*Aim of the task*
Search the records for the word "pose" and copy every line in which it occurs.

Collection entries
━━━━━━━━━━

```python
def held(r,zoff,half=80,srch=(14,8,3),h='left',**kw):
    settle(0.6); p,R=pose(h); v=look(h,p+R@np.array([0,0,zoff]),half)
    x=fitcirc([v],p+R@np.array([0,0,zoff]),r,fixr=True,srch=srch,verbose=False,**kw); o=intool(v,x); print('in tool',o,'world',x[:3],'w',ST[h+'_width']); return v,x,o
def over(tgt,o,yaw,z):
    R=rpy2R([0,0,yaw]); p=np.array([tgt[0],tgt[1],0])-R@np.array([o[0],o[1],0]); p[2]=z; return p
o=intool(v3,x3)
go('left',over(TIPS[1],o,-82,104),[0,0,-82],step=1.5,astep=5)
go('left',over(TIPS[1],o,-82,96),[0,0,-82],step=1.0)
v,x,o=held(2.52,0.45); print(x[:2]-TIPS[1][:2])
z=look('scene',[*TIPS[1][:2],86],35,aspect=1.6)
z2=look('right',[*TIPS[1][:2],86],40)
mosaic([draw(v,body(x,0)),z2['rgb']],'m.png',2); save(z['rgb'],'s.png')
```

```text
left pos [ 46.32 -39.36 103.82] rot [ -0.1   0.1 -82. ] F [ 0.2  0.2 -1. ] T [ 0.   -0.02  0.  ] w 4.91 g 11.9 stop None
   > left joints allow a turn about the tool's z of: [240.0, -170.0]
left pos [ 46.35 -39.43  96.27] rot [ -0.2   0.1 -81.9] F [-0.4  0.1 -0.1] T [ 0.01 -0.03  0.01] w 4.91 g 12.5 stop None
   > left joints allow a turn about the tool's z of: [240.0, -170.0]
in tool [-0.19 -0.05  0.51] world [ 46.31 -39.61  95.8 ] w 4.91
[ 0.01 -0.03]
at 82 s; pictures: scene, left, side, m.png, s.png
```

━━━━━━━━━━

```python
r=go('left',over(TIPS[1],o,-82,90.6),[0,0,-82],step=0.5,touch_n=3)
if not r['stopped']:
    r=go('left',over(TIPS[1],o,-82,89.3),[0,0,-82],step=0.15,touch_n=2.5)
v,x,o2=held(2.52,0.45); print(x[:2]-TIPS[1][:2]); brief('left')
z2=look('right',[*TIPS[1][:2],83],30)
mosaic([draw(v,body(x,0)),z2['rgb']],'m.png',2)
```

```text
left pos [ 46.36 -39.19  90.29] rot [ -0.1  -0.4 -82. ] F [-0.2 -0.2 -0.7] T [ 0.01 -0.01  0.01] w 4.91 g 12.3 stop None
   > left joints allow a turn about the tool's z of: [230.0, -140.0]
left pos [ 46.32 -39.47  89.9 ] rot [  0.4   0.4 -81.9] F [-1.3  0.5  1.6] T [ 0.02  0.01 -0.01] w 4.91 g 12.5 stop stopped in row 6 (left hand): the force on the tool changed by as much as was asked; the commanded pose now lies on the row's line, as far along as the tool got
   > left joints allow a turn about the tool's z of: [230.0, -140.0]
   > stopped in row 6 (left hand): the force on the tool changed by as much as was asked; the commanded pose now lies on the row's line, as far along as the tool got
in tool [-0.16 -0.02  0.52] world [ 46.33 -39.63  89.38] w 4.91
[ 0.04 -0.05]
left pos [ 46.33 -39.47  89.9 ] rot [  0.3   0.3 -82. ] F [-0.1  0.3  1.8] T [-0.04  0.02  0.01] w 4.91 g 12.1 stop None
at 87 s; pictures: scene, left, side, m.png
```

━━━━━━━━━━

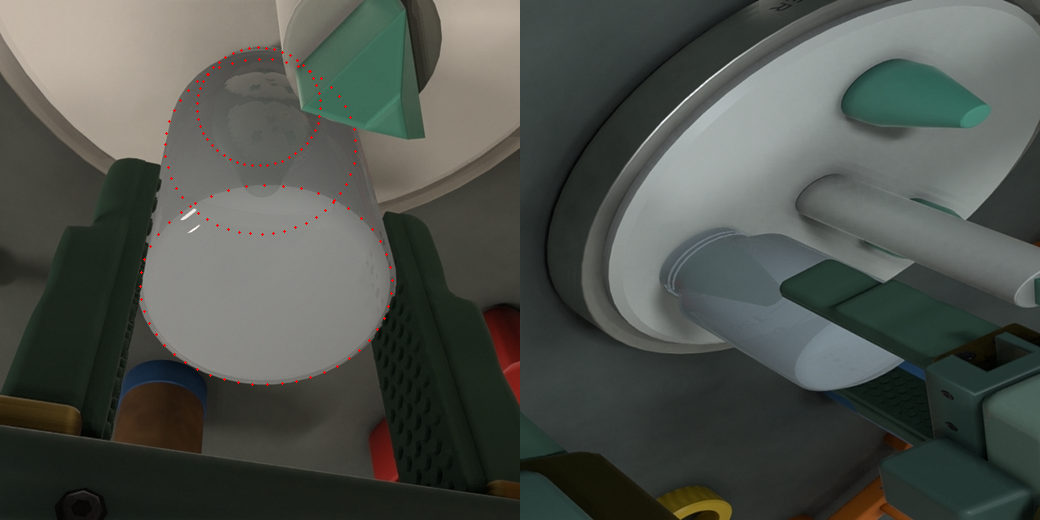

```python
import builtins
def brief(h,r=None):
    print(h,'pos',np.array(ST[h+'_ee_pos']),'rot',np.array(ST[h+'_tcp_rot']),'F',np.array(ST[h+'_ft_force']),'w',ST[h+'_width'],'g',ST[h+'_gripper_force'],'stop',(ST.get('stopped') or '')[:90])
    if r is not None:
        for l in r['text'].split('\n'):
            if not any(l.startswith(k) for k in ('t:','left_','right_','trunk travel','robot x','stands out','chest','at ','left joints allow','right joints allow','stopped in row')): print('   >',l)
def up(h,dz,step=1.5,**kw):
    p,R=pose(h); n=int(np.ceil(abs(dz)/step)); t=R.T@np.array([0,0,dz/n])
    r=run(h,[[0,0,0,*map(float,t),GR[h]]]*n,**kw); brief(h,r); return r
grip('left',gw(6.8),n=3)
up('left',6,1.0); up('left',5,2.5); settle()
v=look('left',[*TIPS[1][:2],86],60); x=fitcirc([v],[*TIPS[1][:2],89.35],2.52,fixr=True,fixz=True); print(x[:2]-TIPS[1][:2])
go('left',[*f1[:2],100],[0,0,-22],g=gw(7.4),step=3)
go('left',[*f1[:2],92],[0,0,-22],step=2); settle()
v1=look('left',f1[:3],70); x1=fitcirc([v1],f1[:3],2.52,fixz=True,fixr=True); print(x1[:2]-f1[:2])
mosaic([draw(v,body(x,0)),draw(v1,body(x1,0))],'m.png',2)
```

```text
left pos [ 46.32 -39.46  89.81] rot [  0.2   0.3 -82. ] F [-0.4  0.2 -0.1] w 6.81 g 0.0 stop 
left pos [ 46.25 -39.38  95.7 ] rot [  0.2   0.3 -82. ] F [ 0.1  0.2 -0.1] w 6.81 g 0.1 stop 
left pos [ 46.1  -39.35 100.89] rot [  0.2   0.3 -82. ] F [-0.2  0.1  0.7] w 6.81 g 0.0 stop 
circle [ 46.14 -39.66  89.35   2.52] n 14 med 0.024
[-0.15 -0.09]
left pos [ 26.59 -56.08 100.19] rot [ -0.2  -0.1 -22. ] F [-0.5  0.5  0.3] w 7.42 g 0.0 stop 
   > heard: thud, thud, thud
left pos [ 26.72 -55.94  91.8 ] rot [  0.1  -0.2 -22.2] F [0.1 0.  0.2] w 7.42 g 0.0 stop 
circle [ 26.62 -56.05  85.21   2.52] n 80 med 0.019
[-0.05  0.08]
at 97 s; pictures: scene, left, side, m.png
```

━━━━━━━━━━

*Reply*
    settle(0.6); p,R=pose(h); v=look(h,p+R@np.array([0,0,zoff]),half)
left pos [ 46.32 -39.47  89.9 ] rot [  0.4   0.4 -81.9] F [-1.3  0.5  1.6] T [ 0.02  0.01 -0.01] w 4.91 g 12.5 stop stopped in row 6 (left hand): the force on the tool changed by as much as was asked; the commanded pose now lies on the row's line, as far along as the tool got
   > stopped in row 6 (left hand): the force on the tool changed by as much as was asked; the commanded pose now lies on the row's line, as far along as the tool got
    p,R=pose(h); n=int(np.ceil(abs(dz)/step)); t=R.T@np.array([0,0,dz/n])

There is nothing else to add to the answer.